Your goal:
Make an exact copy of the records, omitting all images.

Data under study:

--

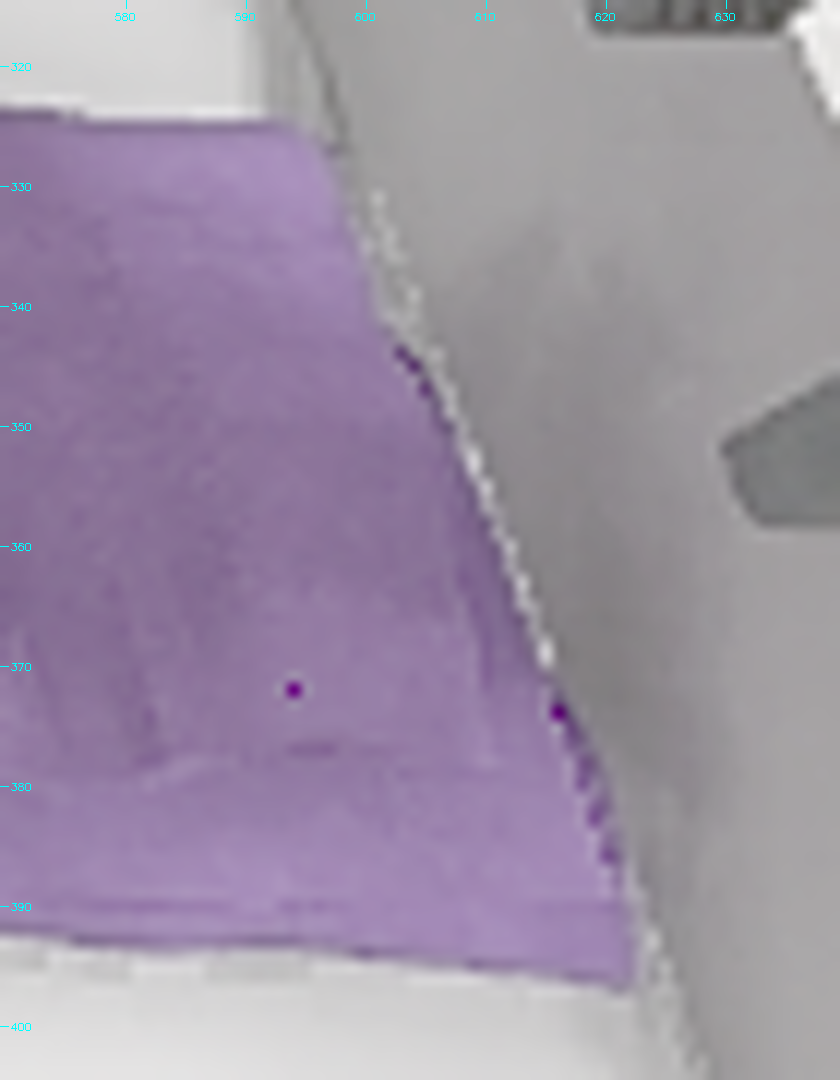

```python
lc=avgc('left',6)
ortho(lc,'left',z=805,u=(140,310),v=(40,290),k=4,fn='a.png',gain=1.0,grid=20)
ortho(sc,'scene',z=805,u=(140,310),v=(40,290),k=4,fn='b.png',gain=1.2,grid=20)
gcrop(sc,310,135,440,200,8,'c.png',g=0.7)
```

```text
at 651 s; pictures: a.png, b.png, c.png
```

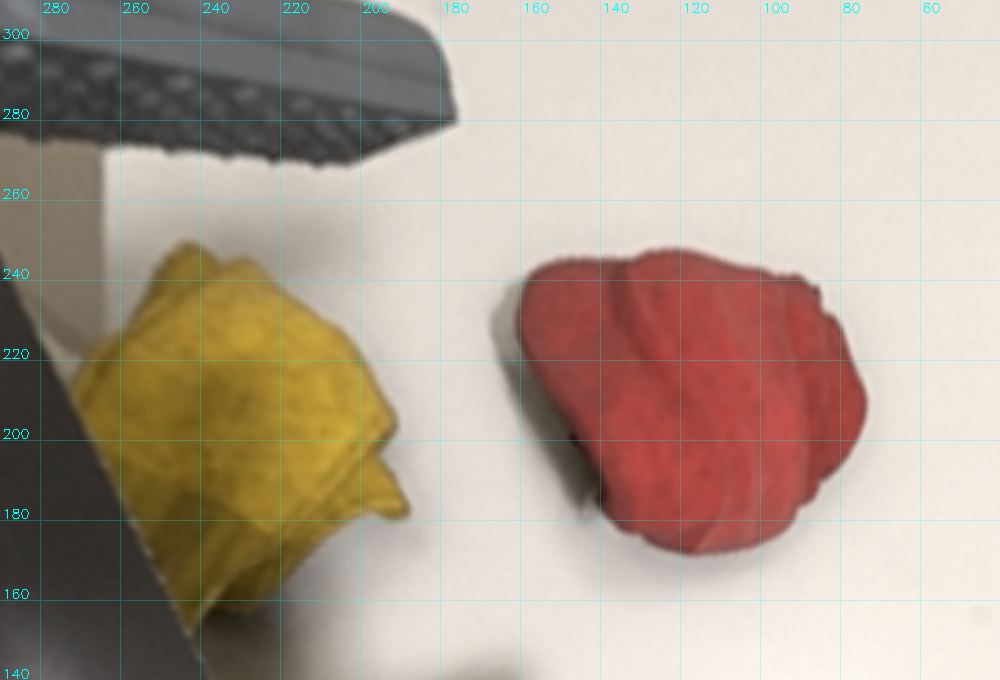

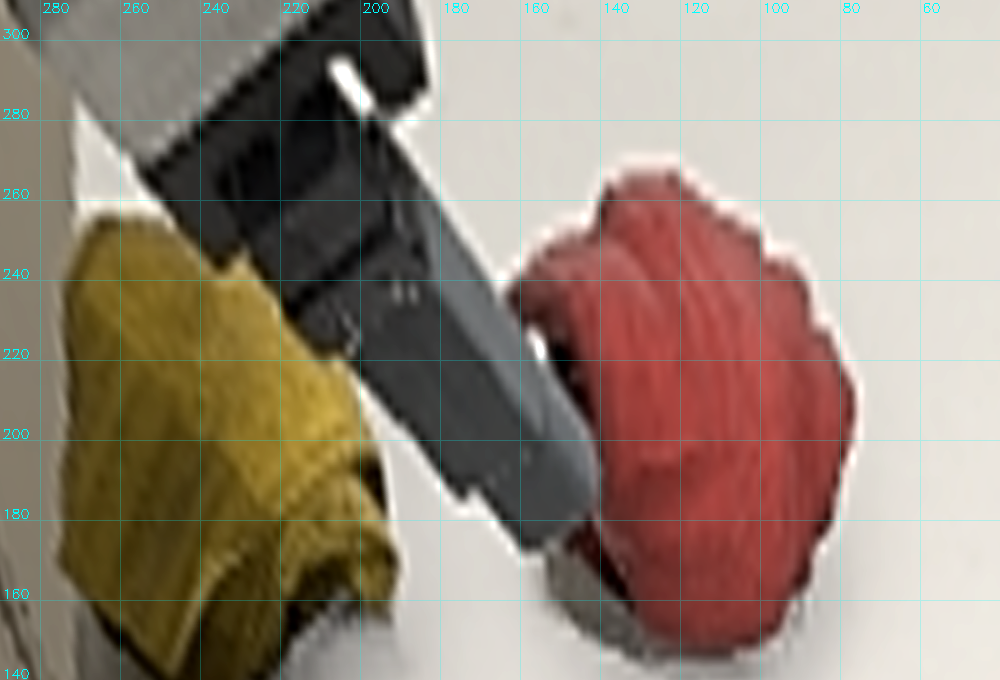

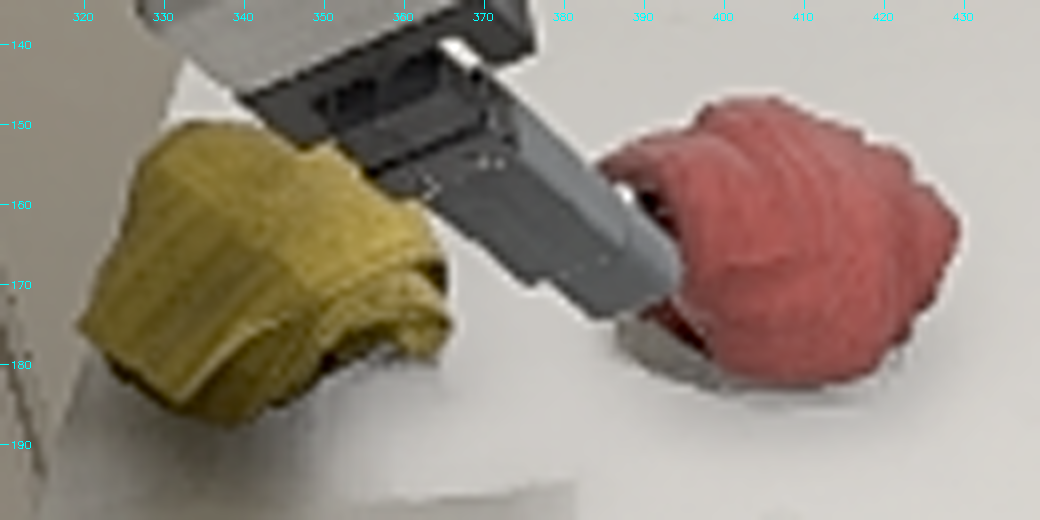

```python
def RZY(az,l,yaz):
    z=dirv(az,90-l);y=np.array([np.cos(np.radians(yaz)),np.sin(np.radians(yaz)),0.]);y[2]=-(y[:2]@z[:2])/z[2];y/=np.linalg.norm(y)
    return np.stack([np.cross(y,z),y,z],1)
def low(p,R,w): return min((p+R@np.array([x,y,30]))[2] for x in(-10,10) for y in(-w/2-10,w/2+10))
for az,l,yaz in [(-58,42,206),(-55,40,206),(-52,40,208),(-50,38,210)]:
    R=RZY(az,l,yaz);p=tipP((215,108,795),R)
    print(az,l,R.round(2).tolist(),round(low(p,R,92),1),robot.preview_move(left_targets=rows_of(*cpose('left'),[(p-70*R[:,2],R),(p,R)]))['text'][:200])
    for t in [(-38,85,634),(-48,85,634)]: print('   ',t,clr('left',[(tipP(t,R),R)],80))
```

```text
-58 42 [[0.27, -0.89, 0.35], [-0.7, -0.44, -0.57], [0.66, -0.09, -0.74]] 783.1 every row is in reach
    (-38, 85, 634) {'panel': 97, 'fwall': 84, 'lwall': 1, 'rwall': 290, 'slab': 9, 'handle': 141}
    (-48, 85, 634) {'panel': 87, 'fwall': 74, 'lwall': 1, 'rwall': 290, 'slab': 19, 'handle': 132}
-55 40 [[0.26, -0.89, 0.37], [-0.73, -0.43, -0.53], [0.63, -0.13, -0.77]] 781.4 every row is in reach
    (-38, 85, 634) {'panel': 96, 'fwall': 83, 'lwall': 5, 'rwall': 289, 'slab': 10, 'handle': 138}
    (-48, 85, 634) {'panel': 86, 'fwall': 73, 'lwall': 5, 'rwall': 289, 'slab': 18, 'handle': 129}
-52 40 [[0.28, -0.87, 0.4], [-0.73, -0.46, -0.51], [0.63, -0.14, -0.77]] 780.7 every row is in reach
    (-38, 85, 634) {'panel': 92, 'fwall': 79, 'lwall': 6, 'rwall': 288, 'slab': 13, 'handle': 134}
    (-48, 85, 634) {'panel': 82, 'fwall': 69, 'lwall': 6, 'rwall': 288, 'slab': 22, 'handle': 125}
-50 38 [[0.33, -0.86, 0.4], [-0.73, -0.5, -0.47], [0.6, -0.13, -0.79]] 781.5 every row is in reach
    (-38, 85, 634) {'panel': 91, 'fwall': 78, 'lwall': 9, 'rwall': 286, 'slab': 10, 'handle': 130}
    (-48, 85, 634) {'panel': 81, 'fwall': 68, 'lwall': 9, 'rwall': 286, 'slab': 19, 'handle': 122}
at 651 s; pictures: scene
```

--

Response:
```python
lc=avgc('left',6)
ortho(lc,'left',z=805,u=(140,310),v=(40,290),k=4,fn='a.png',gain=1.0,grid=20)
ortho(sc,'scene',z=805,u=(140,310),v=(40,290),k=4,fn='b.png',gain=1.2,grid=20)
gcrop(sc,310,135,440,200,8,'c.png',g=0.7)
```

```text
at 651 s; pictures: a.png, b.png, c.png
```




```python
def RZY(az,l,yaz):
    z=dirv(az,90-l);y=np.array([np.cos(np.radians(yaz)),np.sin(np.radians(yaz)),0.]);y[2]=-(y[:2]@z[:2])/z[2];y/=np.linalg.norm(y)
    return np.stack([np.cross(y,z),y,z],1)
def low(p,R,w): return min((p+R@np.array([x,y,30]))[2] for x in(-10,10) for y in(-w/2-10,w/2+10))
for az,l,yaz in [(-58,42,206),(-55,40,206),(-52,40,208),(-50,38,210)]:
    R=RZY(az,l,yaz);p=tipP((215,108,795),R)
    print(az,l,R.round(2).tolist(),round(low(p,R,92),1),robot.preview_move(left_targets=rows_of(*cpose('left'),[(p-70*R[:,2],R),(p,R)]))['text'][:200])
    for t in [(-38,85,634),(-48,85,634)]: print('   ',t,clr('left',[(tipP(t,R),R)],80))
```

```text
-58 42 [[0.27, -0.89, 0.35], [-0.7, -0.44, -0.57], [0.66, -0.09, -0.74]] 783.1 every row is in reach
    (-38, 85, 634) {'panel': 97, 'fwall': 84, 'lwall': 1, 'rwall': 290, 'slab': 9, 'handle': 141}
    (-48, 85, 634) {'panel': 87, 'fwall': 74, 'lwall': 1, 'rwall': 290, 'slab': 19, 'handle': 132}
-55 40 [[0.26, -0.89, 0.37], [-0.73, -0.43, -0.53], [0.63, -0.13, -0.77]] 781.4 every row is in reach
    (-38, 85, 634) {'panel': 96, 'fwall': 83, 'lwall': 5, 'rwall': 289, 'slab': 10, 'handle': 138}
    (-48, 85, 634) {'panel': 86, 'fwall': 73, 'lwall': 5, 'rwall': 289, 'slab': 18, 'handle': 129}
-52 40 [[0.28, -0.87, 0.4], [-0.73, -0.46, -0.51], [0.63, -0.14, -0.77]] 780.7 every row is in reach
    (-38, 85, 634) {'panel': 92, 'fwall': 79, 'lwall': 6, 'rwall': 288, 'slab': 13, 'handle': 134}
    (-48, 85, 634) {'panel': 82, 'fwall': 69, 'lwall': 6, 'rwall': 288, 'slab': 22, 'handle': 125}
-50 38 [[0.33, -0.86, 0.4], [-0.73, -0.5, -0.47], [0.6, -0.13, -0.79]] 781.5 every row is in reach
    (-38, 85, 634) {'panel': 91, 'fwall': 78, 'lwall': 9, 'rwall': 286, 'slab': 10, 'handle': 130}
    (-48, 85, 634) {'panel': 81, 'fwall': 68, 'lwall': 9, 'rwall': 286, 'slab': 19, 'handle': 122}
at 651 s; pictures: scene
```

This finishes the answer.